Abu Sayyaf frees fishermen abducted off Sabah coast

Nine men released as they had no money or items to give as ransom, says joint task force

Philippine security forces have found nine men abducted in waters off Sabah's east coast last week by bandits linked to the Abu Sayyaf extremist group.

A report yesterday from a task force hunting militants said a patrol team spotted the men walking along a road in Talipao town, Sulu province, last Friday.

The men were later identified as those taken from a fishing boat by the Abu Sayyaf last Tuesday. They are all believed to be Bajau Laut, a community of sea gypsies who are mostly without documents.

"They were released by their captors since they have no money or anything to give as ransom," Joint Task Force Sulu said in its report.

Philippine security officials had identified the men, aged between 17 and 60, as Malaysians.

But Sabah police chief Omar Mammah said they were Bajau Laut, and not Malaysians.

The Bajau Laut community is a subgroup of the Sama-Bajau people who traditionally hail from the many islands of the Sulu archipelago in the Philippines. Most of them are stateless and live at sea off Lahad Datu and Semporna.

Some of those abducted are believed to possess Lepa-Lepa cards.

These cards, purportedly signed and issued by village chiefs, are a form of recognition for their existence, allowing them to live at sea in Malaysian waters.

These are not legal identification documents as they are not recognised by the authorities.

The Abu Sayyaf officially has a separatist, Islamist agenda, but it has capitalised on decades of instability in the war-torn southern Philippine island of Mindanao to generate tens of millions of dollars from piracy and ransom payments.

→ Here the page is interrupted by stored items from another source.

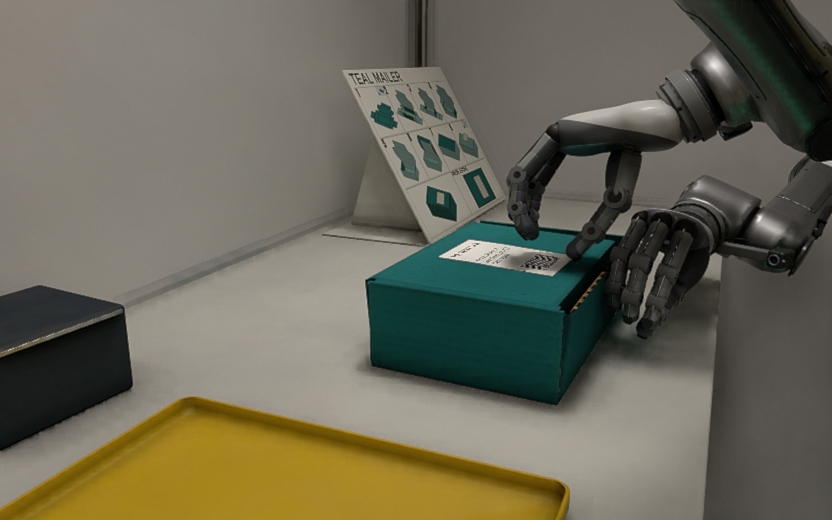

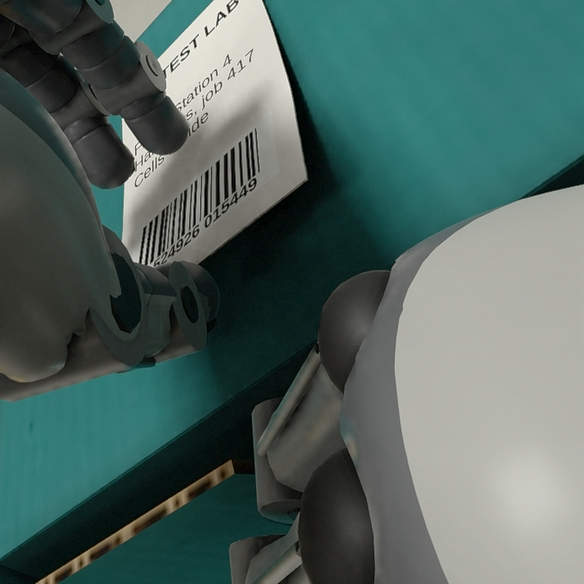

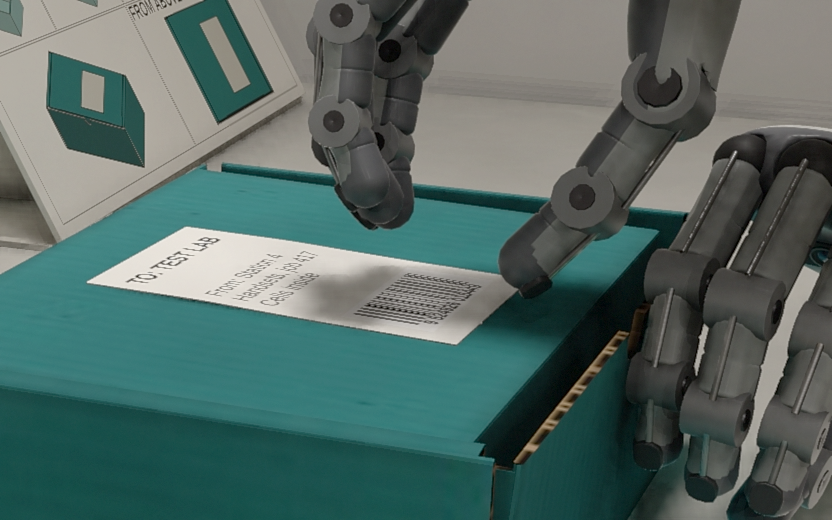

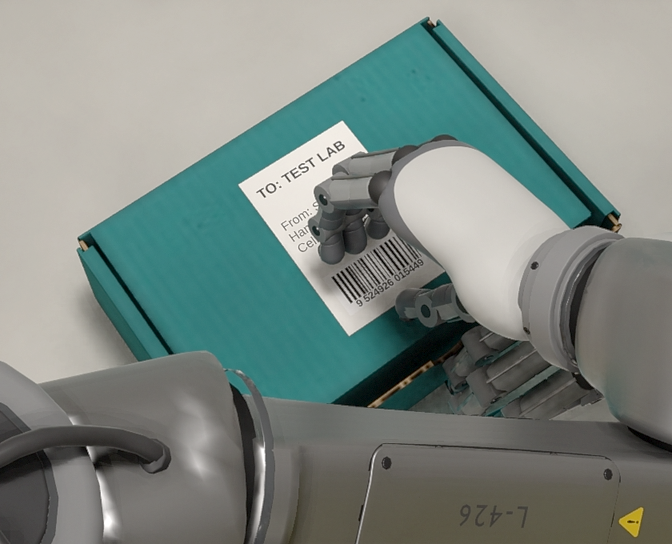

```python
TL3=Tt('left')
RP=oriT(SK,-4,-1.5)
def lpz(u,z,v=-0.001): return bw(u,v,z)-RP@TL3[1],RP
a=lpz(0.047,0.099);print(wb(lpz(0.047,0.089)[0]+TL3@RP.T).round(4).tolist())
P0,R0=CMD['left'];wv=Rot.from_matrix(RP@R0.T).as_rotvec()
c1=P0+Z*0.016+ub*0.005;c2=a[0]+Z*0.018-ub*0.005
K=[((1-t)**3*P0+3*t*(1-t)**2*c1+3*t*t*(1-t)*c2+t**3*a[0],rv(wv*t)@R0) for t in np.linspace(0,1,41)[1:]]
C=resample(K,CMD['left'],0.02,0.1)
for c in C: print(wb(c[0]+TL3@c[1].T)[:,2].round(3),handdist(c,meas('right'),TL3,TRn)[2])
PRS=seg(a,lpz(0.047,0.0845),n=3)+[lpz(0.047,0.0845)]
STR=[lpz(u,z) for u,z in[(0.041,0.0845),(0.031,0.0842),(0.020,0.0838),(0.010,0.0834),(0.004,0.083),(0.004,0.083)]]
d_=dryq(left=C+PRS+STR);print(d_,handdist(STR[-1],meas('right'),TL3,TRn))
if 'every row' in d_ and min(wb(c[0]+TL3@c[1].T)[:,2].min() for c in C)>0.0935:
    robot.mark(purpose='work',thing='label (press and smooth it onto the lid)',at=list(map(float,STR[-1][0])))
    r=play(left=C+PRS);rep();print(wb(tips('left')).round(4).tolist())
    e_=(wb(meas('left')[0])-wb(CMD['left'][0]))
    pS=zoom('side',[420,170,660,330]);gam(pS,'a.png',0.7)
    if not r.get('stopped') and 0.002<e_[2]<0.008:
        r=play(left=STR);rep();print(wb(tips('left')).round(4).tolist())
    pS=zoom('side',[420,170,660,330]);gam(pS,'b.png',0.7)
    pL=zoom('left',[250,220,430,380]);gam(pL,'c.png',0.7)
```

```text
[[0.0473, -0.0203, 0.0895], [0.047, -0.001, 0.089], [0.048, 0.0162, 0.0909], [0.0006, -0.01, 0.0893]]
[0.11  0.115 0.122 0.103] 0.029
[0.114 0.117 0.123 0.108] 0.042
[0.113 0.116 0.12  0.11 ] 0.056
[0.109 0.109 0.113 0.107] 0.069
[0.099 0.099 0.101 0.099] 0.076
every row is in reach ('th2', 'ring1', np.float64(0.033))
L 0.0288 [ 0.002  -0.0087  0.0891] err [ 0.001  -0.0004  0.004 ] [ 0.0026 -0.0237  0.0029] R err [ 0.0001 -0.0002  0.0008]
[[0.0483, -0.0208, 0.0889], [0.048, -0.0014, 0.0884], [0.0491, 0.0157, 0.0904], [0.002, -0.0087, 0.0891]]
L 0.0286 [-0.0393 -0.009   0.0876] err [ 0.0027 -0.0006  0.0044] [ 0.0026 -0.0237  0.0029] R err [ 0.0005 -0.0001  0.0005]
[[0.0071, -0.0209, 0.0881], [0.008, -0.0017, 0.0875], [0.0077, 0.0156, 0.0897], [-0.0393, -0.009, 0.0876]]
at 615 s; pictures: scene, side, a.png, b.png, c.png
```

The militants prowl waters separating Sulu and Sabah in search of tourists and fishermen.

A number of Malaysians had been taken as hostages. One of them, engineer Bernard Then, was beheaded in 2015.

The last of the Abu Sayyaf's foreign hostages, Dutchman Ewold Horn, 59, died while trying to flee during an early morning gun battle in the jungles of Sulu's mountainous Patikul town on May 31.

Mr Horn was abducted with Swiss Lorenzo Vinciguerra, 53, during a bird-watching expedition in Tawi-Tawi, the Philippines' southernmost province, in February 2012. Mr Vinciguerra managed to escape in 2014 during a gun battle between soldiers and his captors.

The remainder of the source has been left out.